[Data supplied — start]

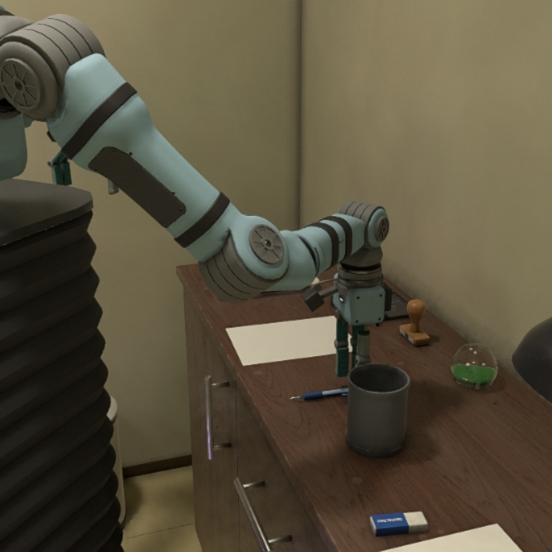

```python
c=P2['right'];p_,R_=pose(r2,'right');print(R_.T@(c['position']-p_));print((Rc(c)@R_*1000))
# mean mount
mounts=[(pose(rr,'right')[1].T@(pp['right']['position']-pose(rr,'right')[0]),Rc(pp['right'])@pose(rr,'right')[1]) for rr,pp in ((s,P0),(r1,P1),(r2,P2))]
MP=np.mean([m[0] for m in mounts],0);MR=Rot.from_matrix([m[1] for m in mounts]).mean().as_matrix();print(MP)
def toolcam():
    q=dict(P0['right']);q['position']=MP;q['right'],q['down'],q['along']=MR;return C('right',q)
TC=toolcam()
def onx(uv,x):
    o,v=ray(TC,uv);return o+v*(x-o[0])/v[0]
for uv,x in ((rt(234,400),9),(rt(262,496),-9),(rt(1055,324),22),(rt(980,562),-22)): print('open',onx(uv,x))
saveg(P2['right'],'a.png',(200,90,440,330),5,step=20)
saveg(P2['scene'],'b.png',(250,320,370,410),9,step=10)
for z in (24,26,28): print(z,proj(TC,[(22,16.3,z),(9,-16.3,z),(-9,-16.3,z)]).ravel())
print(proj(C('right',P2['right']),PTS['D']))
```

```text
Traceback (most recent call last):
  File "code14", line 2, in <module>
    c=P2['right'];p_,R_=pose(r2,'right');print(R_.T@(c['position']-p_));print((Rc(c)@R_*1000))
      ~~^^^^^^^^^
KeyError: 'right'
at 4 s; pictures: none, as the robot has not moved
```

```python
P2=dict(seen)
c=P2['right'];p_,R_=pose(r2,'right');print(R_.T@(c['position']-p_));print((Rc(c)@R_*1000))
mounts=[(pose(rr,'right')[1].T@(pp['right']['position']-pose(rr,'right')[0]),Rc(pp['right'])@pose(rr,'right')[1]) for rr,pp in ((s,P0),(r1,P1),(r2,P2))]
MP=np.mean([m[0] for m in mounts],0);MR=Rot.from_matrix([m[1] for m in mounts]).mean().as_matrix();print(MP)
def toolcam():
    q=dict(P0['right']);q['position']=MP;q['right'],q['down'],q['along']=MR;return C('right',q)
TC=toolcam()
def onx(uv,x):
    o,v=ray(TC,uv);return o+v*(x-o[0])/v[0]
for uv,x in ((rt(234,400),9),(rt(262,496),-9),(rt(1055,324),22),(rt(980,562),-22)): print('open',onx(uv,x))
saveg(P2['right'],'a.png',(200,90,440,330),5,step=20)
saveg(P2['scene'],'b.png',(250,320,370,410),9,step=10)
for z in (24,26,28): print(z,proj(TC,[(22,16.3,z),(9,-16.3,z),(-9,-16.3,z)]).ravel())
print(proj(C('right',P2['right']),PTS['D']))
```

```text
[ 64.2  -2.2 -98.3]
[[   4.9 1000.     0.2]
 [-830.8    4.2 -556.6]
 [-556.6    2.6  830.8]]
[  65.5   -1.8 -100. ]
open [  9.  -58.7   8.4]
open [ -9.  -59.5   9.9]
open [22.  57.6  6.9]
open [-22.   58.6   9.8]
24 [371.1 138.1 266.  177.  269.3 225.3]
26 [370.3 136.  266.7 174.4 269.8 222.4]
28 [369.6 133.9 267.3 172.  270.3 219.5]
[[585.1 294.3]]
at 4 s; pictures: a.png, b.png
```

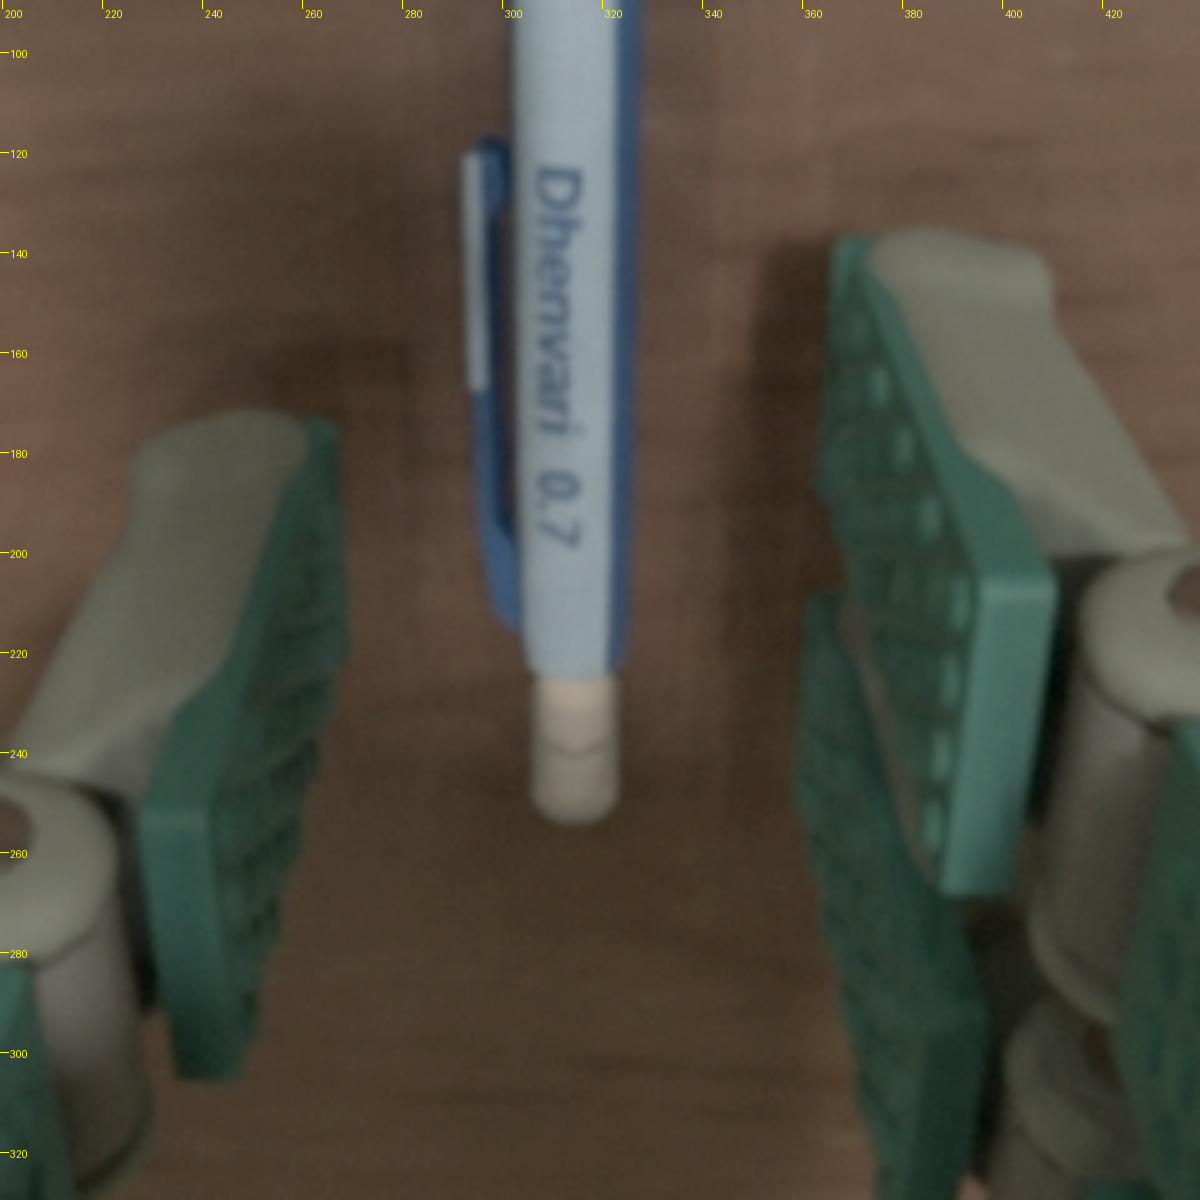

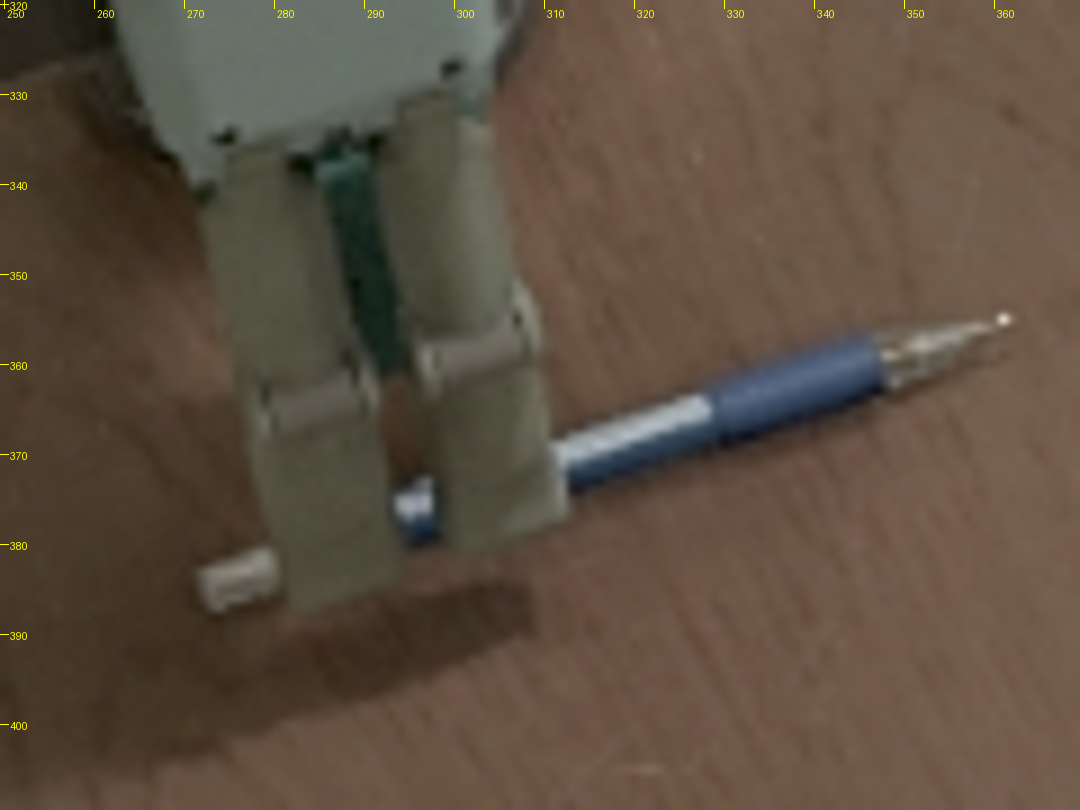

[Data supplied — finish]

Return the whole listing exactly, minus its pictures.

```python
c=P2['right'];p_,R_=pose(r2,'right');print(R_.T@(c['position']-p_));print((Rc(c)@R_*1000))
# mean mount
mounts=[(pose(rr,'right')[1].T@(pp['right']['position']-pose(rr,'right')[0]),Rc(pp['right'])@pose(rr,'right')[1]) for rr,pp in ((s,P0),(r1,P1),(r2,P2))]
MP=np.mean([m[0] for m in mounts],0);MR=Rot.from_matrix([m[1] for m in mounts]).mean().as_matrix();print(MP)
def toolcam():
    q=dict(P0['right']);q['position']=MP;q['right'],q['down'],q['along']=MR;return C('right',q)
TC=toolcam()
def onx(uv,x):
    o,v=ray(TC,uv);return o+v*(x-o[0])/v[0]
for uv,x in ((rt(234,400),9),(rt(262,496),-9),(rt(1055,324),22),(rt(980,562),-22)): print('open',onx(uv,x))
saveg(P2['right'],'a.png',(200,90,440,330),5,step=20)
saveg(P2['scene'],'b.png',(250,320,370,410),9,step=10)
for z in (24,26,28): print(z,proj(TC,[(22,16.3,z),(9,-16.3,z),(-9,-16.3,z)]).ravel())
print(proj(C('right',P2['right']),PTS['D']))
```

```text
Traceback (most recent call last):
  File "code14", line 2, in <module>
    c=P2['right'];p_,R_=pose(r2,'right');print(R_.T@(c['position']-p_));print((Rc(c)@R_*1000))
      ~~^^^^^^^^^
KeyError: 'right'
at 4 s; pictures: none, as the robot has not moved
```

```python
P2=dict(seen)
c=P2['right'];p_,R_=pose(r2,'right');print(R_.T@(c['position']-p_));print((Rc(c)@R_*1000))
mounts=[(pose(rr,'right')[1].T@(pp['right']['position']-pose(rr,'right')[0]),Rc(pp['right'])@pose(rr,'right')[1]) for rr,pp in ((s,P0),(r1,P1),(r2,P2))]
MP=np.mean([m[0] for m in mounts],0);MR=Rot.from_matrix([m[1] for m in mounts]).mean().as_matrix();print(MP)
def toolcam():
    q=dict(P0['right']);q['position']=MP;q['right'],q['down'],q['along']=MR;return C('right',q)
TC=toolcam()
def onx(uv,x):
    o,v=ray(TC,uv);return o+v*(x-o[0])/v[0]
for uv,x in ((rt(234,400),9),(rt(262,496),-9),(rt(1055,324),22),(rt(980,562),-22)): print('open',onx(uv,x))
saveg(P2['right'],'a.png',(200,90,440,330),5,step=20)
saveg(P2['scene'],'b.png',(250,320,370,410),9,step=10)
for z in (24,26,28): print(z,proj(TC,[(22,16.3,z),(9,-16.3,z),(-9,-16.3,z)]).ravel())
print(proj(C('right',P2['right']),PTS['D']))
```

```text
[ 64.2  -2.2 -98.3]
[[   4.9 1000.     0.2]
 [-830.8    4.2 -556.6]
 [-556.6    2.6  830.8]]
[  65.5   -1.8 -100. ]
open [  9.  -58.7   8.4]
open [ -9.  -59.5   9.9]
open [22.  57.6  6.9]
open [-22.   58.6   9.8]
24 [371.1 138.1 266.  177.  269.3 225.3]
26 [370.3 136.  266.7 174.4 269.8 222.4]
28 [369.6 133.9 267.3 172.  270.3 219.5]
[[585.1 294.3]]
at 4 s; pictures: a.png, b.png
```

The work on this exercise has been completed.